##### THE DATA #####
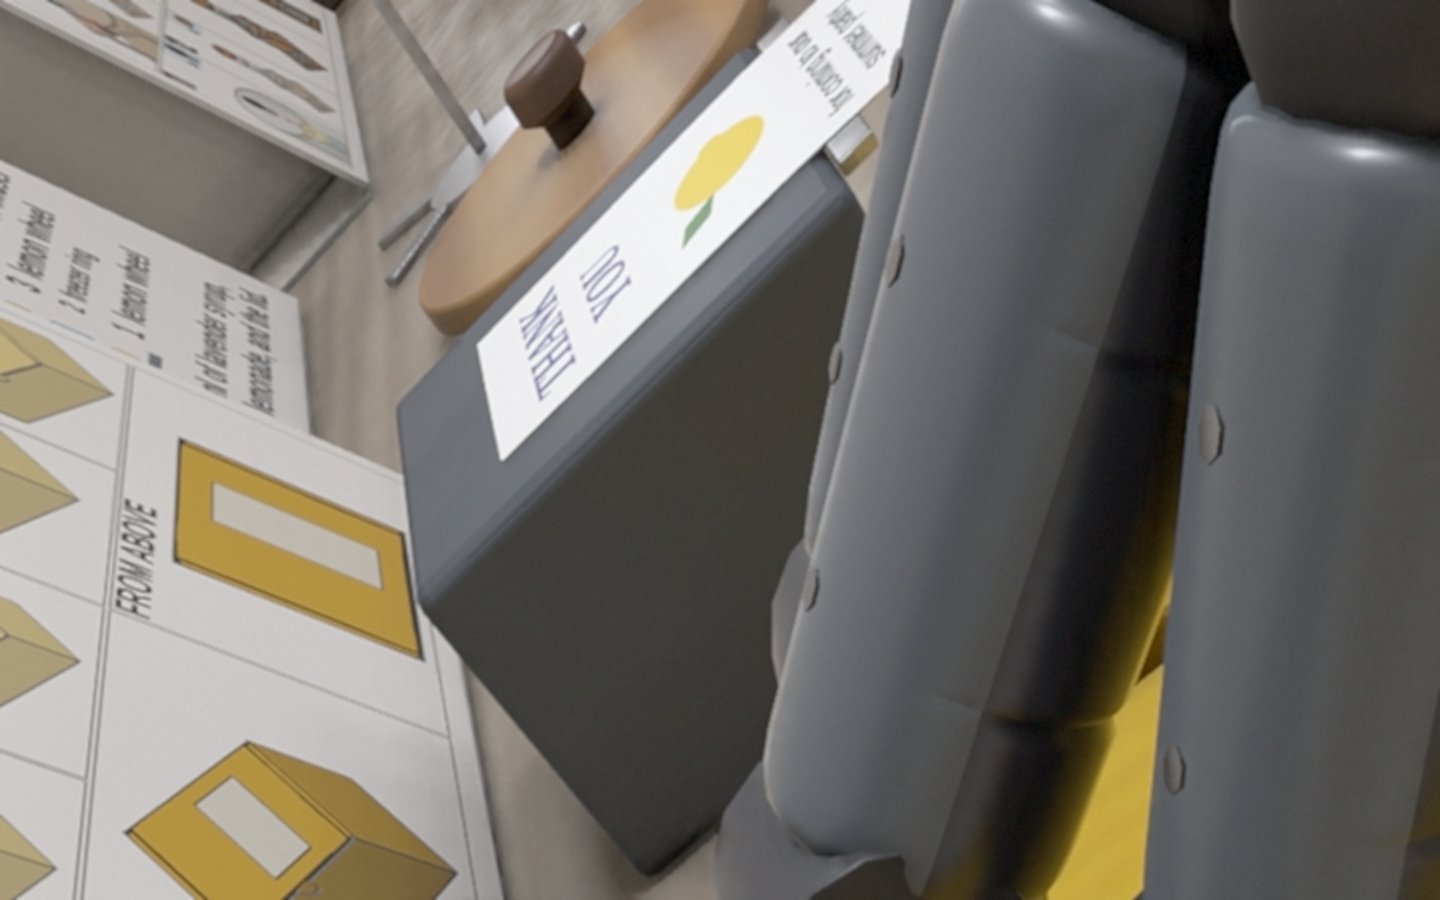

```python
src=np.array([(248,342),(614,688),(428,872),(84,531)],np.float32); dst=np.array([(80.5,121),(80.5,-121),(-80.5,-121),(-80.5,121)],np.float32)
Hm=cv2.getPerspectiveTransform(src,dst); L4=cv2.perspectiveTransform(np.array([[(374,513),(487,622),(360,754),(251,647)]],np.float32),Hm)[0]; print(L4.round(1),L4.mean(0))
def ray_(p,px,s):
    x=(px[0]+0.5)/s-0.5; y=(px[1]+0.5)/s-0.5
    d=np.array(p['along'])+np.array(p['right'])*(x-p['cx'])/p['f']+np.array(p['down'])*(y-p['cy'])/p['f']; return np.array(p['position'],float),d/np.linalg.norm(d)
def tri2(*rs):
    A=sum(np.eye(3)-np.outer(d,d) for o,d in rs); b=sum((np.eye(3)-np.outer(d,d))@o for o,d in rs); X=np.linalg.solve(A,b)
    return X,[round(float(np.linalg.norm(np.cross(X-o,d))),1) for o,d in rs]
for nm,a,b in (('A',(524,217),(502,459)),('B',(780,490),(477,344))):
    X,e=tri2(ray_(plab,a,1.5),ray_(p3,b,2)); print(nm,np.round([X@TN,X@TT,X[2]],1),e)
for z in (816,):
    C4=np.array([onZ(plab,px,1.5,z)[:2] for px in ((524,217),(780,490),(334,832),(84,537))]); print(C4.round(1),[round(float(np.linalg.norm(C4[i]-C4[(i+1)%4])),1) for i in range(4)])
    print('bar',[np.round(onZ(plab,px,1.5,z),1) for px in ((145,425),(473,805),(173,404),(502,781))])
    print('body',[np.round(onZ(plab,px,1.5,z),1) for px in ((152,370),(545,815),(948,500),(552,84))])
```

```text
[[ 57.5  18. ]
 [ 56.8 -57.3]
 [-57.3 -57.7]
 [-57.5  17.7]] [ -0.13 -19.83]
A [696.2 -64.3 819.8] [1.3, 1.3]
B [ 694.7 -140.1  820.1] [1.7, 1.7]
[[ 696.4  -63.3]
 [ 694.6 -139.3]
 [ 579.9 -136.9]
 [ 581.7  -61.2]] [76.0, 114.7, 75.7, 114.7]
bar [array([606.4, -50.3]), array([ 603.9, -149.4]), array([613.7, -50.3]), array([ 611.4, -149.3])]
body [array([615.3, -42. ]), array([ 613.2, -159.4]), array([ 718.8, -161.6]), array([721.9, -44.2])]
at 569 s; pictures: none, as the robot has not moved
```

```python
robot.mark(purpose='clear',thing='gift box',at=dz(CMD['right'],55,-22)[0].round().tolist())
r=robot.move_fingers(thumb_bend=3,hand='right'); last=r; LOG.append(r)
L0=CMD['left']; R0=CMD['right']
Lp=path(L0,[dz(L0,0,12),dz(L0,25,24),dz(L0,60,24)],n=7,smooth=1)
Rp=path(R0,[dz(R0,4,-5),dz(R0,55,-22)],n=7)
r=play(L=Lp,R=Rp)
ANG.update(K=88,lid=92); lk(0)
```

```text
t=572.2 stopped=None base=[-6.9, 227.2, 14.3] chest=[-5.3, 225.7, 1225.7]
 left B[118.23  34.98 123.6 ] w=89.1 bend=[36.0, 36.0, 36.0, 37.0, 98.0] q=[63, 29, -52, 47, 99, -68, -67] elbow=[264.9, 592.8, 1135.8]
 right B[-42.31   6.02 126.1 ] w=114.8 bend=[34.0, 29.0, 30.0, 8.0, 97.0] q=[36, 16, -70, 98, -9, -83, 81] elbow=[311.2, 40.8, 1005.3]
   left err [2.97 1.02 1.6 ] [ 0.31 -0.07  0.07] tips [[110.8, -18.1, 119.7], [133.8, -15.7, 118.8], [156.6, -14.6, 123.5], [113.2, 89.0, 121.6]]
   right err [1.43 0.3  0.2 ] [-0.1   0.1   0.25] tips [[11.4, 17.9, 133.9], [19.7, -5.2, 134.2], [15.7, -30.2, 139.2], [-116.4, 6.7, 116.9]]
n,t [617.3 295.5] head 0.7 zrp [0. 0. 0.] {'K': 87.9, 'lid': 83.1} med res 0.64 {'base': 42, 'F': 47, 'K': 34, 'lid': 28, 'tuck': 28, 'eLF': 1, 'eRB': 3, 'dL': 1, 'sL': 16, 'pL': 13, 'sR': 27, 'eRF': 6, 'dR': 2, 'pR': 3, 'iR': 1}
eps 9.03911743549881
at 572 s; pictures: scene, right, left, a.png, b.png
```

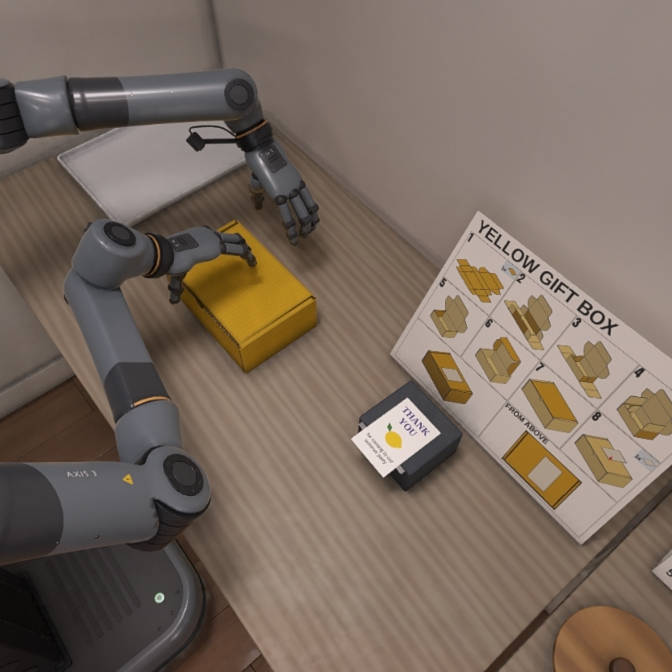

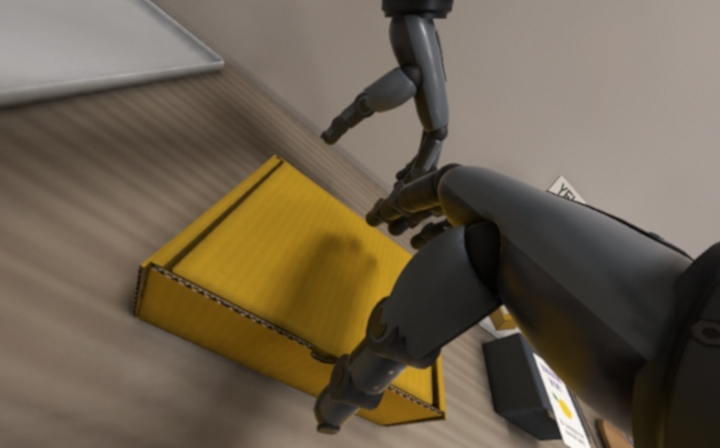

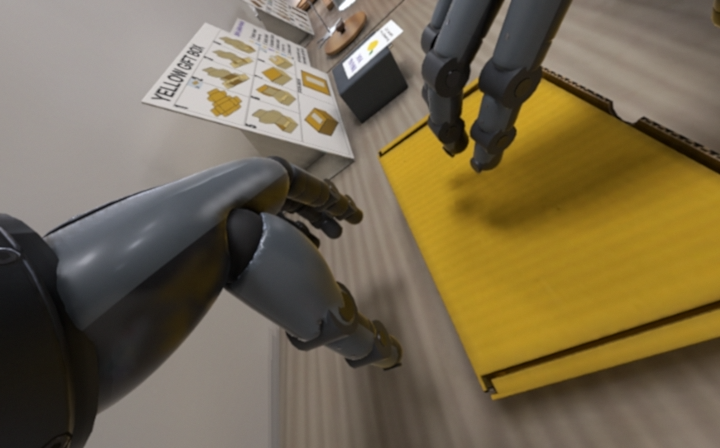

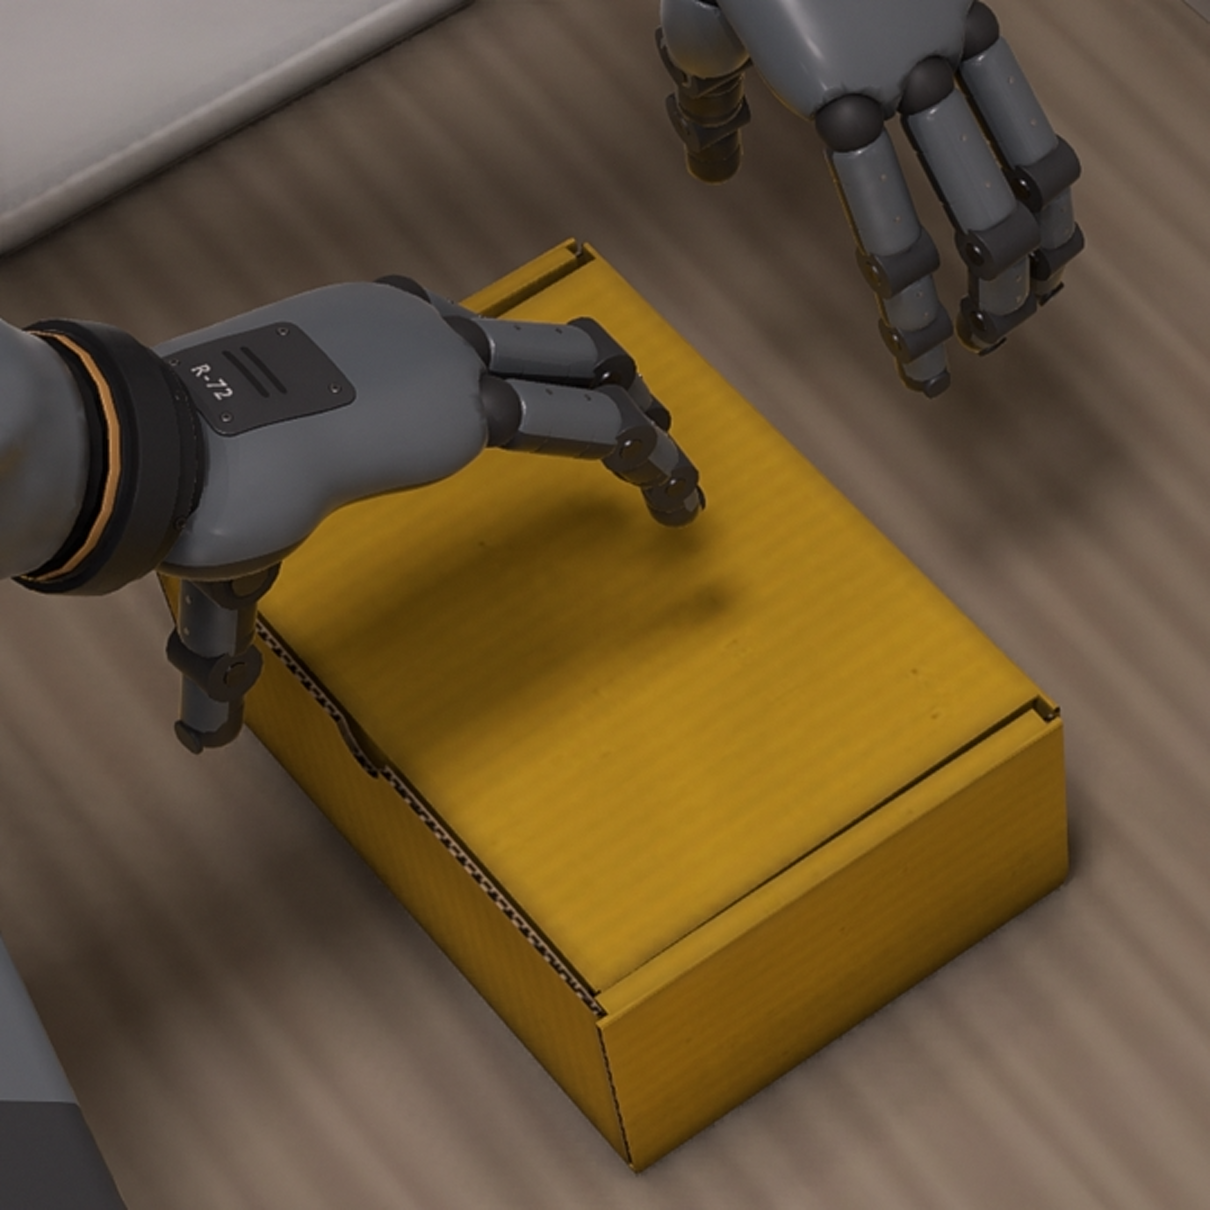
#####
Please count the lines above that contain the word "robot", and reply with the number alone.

3